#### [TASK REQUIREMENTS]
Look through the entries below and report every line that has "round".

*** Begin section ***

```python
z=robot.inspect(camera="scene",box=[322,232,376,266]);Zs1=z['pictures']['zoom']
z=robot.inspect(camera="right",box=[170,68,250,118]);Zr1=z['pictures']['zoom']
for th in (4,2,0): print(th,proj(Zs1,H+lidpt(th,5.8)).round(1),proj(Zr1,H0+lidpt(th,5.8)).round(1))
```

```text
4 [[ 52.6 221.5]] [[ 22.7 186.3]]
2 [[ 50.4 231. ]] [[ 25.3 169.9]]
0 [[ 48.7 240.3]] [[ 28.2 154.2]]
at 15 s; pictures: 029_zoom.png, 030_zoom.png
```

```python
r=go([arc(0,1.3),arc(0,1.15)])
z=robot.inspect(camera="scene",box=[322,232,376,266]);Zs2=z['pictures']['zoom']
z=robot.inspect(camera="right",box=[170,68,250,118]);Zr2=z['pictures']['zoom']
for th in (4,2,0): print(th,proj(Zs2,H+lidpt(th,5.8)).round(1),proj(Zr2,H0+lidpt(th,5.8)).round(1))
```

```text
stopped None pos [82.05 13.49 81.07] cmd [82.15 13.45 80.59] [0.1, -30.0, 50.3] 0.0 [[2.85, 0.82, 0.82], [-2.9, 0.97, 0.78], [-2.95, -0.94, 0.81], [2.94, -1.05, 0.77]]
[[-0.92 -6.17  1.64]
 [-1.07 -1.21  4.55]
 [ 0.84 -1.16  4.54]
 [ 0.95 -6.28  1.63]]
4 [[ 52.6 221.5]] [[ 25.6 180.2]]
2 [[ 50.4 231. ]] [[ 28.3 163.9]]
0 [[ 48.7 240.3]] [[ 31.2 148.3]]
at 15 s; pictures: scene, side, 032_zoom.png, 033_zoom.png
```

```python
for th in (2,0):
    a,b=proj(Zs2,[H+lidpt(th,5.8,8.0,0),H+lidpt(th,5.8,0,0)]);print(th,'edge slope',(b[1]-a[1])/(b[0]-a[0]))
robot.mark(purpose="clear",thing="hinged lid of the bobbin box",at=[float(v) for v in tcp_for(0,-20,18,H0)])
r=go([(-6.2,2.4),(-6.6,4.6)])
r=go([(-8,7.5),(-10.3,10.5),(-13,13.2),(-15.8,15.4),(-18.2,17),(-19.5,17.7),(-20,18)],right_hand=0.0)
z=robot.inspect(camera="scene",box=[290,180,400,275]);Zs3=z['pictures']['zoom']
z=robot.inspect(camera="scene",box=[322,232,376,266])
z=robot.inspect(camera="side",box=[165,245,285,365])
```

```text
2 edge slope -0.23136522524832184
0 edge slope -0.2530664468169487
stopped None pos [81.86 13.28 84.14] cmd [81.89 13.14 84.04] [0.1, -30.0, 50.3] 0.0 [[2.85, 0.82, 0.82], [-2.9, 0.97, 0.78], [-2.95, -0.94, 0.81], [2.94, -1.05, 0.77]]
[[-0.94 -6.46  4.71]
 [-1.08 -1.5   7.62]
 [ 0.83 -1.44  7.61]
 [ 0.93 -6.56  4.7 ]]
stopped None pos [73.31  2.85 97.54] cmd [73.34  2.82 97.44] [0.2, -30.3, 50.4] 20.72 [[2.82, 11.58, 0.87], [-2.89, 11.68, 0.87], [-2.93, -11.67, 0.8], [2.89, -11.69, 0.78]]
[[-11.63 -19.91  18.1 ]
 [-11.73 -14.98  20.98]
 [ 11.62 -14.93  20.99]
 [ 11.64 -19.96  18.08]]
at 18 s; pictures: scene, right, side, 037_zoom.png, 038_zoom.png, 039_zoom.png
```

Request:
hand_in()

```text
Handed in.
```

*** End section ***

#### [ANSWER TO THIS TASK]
for th in (4,2,0): print(th,proj(Zs1,H+lidpt(th,5.8)).round(1),proj(Zr1,H0+lidpt(th,5.8)).round(1))
for th in (4,2,0): print(th,proj(Zs2,H+lidpt(th,5.8)).round(1),proj(Zr2,H0+lidpt(th,5.8)).round(1))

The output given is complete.